There is another far-reaching factor at play when it comes to Meta — one that seems to suggest that many users and investors are reassessing the impact of the conglomerate’s platforms and their effect on the way we communicate with each other — and share news and opinions.

While traditional media companies that publish news are held to a very high legal threshold, with strict regulatory oversight and severe punitive consequences for wilfully misleading, debasing, libeling or slandering persons or legal entities — those same high standards simply do not apply when it comes to social media.
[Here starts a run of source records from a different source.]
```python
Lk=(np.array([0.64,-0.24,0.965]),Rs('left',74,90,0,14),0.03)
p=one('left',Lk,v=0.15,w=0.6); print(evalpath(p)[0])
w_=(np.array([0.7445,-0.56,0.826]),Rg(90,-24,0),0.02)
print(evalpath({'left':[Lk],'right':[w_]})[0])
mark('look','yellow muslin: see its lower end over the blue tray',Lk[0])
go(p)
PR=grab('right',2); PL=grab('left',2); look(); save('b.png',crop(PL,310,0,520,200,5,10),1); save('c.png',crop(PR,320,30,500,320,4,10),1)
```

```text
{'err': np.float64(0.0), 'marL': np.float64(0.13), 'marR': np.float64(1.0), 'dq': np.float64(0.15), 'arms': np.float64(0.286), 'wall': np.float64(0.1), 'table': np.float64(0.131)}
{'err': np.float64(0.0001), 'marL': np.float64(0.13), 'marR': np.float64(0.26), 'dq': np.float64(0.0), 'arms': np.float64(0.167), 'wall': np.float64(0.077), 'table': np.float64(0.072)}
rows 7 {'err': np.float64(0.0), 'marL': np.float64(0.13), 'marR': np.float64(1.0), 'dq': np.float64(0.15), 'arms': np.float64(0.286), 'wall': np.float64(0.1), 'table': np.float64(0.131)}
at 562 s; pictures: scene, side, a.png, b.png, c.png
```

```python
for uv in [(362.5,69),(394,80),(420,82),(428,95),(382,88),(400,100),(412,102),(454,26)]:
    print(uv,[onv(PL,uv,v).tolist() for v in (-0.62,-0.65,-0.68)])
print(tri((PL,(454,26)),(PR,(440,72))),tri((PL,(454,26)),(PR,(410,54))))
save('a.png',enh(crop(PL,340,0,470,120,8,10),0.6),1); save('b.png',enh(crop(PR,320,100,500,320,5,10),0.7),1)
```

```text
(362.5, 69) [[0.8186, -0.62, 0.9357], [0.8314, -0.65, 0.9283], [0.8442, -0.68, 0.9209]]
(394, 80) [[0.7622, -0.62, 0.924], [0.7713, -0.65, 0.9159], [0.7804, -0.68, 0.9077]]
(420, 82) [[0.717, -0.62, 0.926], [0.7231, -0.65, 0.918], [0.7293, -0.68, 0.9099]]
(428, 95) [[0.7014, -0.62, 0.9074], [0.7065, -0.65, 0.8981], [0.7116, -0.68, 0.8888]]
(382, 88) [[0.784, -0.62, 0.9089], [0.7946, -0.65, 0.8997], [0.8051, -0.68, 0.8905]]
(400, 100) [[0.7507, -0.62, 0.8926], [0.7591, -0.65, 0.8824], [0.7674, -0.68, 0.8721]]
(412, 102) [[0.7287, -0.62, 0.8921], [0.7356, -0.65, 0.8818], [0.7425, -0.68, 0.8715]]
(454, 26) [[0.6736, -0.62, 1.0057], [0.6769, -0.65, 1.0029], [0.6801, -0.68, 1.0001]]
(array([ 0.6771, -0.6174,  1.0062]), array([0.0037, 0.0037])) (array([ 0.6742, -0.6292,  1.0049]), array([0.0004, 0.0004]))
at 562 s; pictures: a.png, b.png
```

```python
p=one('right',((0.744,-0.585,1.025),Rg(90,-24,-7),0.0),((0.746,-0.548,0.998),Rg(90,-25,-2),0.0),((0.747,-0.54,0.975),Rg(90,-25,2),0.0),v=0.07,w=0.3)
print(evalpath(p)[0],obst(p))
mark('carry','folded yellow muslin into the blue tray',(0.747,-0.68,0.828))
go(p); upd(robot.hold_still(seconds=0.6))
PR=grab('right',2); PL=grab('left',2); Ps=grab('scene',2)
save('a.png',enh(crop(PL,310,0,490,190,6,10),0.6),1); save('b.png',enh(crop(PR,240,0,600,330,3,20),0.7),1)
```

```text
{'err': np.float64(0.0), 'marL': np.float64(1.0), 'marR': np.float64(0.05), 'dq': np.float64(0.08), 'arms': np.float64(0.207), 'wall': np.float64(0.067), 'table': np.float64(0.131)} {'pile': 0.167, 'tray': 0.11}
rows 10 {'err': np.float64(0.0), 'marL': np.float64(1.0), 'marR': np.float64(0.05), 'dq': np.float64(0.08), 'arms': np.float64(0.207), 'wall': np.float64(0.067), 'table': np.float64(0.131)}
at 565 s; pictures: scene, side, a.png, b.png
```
This lack of oversight and absence of legal remedy has meant that since their growth, social media platforms have profited by the proliferation and promulgation of half-truths, half-baked theories, hate and error. Social media companies with their multinational structures use loopholes to shun their moral responsibilities.

Spotify, while not part of the Metaverse, has taken little action over anti-vaccine misinformation being spread on some of its podcasts, with artists such as Neil Young and Joan Baez being forced to take their music off the site as a result. Anti vax misinformation is still abound on social media, putting lives at risk.

In political terms, the alternative truth that suggests that the US presidential election was stolen, is undermining American institutions, and is being propagated in the unregulated field of social media.

It’s high time that Meta and others were held to the same strict standards as all media companies that are responsible for their printed and broadcast content. No one should be allowed to profit from misinformation.